3.2 Purification and identification of compound A
Succeeding to the above finding, we used the Agilent semi-preparative
HPLC equipped with a preparative column (Kromasil) for the initial
purification of the target compound (compound A ). An eluent
tube was collected every 0.2~0.3 min, and the
preparative liquid chromatogram was shown in Fig. 2a. The eluent
collected at 22.4, 23.1, 24.1 and 26.3 min (Fig. 2a inset) was analyzed
by analytical HPLC, and it was found that the fractions around Rt
22.4~24.1 mainly contained compound A , while
the fraction at Rt 26.3 mainly had interference compounds (Fig. 2b). The
crude product was obtained by combining those fractions between
22.4~24.1 min of Rt. Then, the collection was further
subjected to Agilent semi-preparative HPLC equipped with a preparative
Hypesil ODS-BP column. The eluent fractions between
20.2~22.5 min were again collected every 0.2 min (Fig.

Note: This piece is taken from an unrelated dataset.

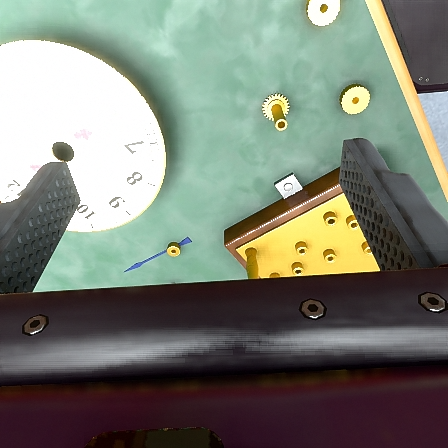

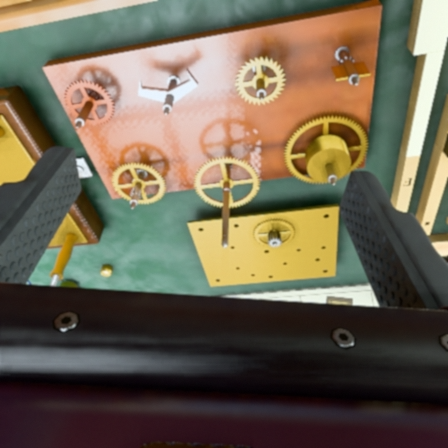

2c), and detected by analytical HPLC. It was seen that the fractions at
Rt 20.2 min or 22.5 min are impurities (Fig. 2d). The eluent around Rt
21.2 min was collected. After the removal of methanol and water by
rotary evaporation and freeze-drying, finally 2.4 mg purified compoundA was obtained.
To determine the chemical structure of compound A , we did
various NMR analyses besides LC-MS/MS. The 1H-NMR and13C-NMR spectra of compound A (Table 1, Fig.
S2 and S3) indicated six methyl groups and one hydroxymethyl group,
while the substrate HLDOA has seven methyl groups and no hydroxymethyl
group. The fact showed that compound A was a hydroxylated
product of a methyl group of HLDOA. Comparing these spectroscopic data
with those of HLDOA (Wang et al., 2018), the shift values of C-28 and
C-29, both of which are connected to C-4 carbon atom, are significantly
different (Table 1), suggesting that one of the two methyl groups was
hydroxylated. The NOESY (nuclear overhauser effect spectroscopy)
spectrum data of compound A revealed that 3-β-OH interacted
with 29-β-CH3, but did not with 28-CH2OH
(Fig. 3a), indicating that the orientation of hydroxylated methyl group
and 3-β-OH was different, that is, the hydroxylation reaction occurred
at the 28-α-CH3 of HLDOA. Integrated with the data of
distortionless enhancement by polarization transfer (DEPT) spectra,
heteronuclear multiple-bond correlation (HMBC), heteronuclear single
quantum coherence (HSQC) and homonuclear correlation spectroscopy (COSY)
(Fig. S4, S5, S6 and S7), the structure of compound A was
finally determined to be 3,28-dihydroxy-lanosta-8, 24-dien-26-oic acid
(DHLDOA) (Fig. 3b), whose structure has not yet been reported.